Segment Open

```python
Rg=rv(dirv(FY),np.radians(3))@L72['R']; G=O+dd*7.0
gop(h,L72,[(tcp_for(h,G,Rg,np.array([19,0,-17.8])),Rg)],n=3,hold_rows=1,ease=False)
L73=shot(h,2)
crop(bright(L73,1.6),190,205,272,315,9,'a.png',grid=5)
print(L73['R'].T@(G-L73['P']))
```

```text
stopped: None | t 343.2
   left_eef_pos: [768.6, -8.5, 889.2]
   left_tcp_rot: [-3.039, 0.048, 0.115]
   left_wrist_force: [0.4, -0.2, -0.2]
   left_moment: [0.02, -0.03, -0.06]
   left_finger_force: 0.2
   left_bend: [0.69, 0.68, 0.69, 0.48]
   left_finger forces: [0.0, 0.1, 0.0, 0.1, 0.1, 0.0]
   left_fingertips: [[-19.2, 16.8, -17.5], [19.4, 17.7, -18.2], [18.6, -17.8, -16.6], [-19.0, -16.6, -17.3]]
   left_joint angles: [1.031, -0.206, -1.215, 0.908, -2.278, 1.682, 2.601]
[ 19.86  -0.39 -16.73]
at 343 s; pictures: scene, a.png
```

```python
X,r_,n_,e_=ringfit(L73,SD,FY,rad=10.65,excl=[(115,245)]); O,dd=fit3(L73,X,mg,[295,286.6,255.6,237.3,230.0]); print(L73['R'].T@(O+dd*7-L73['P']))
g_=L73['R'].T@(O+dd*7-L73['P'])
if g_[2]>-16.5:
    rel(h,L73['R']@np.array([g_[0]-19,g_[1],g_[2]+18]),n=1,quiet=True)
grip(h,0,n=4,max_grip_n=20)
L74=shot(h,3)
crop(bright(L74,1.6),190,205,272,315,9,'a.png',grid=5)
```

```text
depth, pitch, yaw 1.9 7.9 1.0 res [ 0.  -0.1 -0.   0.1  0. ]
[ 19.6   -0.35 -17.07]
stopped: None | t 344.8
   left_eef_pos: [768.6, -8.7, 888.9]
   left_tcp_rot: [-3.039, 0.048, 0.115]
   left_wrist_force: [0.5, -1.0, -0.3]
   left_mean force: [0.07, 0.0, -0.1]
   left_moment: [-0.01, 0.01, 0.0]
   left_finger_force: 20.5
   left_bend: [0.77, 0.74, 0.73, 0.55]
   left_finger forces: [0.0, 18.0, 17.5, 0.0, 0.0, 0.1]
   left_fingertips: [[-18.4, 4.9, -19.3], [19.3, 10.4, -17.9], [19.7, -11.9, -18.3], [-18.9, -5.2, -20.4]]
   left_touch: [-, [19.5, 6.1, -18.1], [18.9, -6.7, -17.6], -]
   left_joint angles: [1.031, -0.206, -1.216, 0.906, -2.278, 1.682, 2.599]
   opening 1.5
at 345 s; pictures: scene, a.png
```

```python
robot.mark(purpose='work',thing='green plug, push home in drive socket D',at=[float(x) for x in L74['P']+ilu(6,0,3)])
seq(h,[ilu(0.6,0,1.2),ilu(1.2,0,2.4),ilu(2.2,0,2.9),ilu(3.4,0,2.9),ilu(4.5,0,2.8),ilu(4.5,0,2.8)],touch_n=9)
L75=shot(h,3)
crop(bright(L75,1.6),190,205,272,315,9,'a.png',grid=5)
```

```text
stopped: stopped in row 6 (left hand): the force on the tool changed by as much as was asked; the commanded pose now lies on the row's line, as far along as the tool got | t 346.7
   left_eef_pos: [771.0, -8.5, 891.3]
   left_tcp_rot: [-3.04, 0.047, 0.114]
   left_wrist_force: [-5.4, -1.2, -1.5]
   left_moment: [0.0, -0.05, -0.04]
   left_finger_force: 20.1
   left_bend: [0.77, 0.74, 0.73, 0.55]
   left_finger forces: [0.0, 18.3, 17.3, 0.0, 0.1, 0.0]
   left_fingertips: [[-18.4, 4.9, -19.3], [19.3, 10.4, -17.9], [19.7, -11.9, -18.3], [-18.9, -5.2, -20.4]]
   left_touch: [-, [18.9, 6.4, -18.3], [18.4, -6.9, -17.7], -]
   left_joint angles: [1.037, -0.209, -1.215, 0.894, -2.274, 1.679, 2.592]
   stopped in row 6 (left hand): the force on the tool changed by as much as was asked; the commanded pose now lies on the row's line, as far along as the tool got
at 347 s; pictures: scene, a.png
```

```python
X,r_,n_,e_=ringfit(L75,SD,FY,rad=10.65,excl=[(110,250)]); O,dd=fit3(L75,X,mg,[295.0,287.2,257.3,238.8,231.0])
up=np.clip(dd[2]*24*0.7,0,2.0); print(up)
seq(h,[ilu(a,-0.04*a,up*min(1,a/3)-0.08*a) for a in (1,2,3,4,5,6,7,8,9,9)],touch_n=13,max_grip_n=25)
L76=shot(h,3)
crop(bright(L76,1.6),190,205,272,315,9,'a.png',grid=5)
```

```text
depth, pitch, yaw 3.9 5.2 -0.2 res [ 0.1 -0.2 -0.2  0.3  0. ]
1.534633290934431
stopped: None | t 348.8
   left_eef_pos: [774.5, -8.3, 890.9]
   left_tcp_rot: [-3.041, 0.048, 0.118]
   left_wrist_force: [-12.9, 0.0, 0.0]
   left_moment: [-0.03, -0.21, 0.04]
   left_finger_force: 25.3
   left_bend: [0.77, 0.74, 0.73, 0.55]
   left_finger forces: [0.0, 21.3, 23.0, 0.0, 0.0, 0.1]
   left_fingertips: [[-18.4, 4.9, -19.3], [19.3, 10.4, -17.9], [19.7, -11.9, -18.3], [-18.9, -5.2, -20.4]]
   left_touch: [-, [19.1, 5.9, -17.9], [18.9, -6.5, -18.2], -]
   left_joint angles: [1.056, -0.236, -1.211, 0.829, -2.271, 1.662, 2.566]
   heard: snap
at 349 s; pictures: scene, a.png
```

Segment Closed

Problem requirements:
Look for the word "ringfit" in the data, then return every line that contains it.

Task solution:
X,r_,n_,e_=ringfit(L73,SD,FY,rad=10.65,excl=[(115,245)]); O,dd=fit3(L73,X,mg,[295,286.6,255.6,237.3,230.0]); print(L73['R'].T@(O+dd*7-L73['P']))
X,r_,n_,e_=ringfit(L75,SD,FY,rad=10.65,excl=[(110,250)]); O,dd=fit3(L75,X,mg,[295.0,287.2,257.3,238.8,231.0])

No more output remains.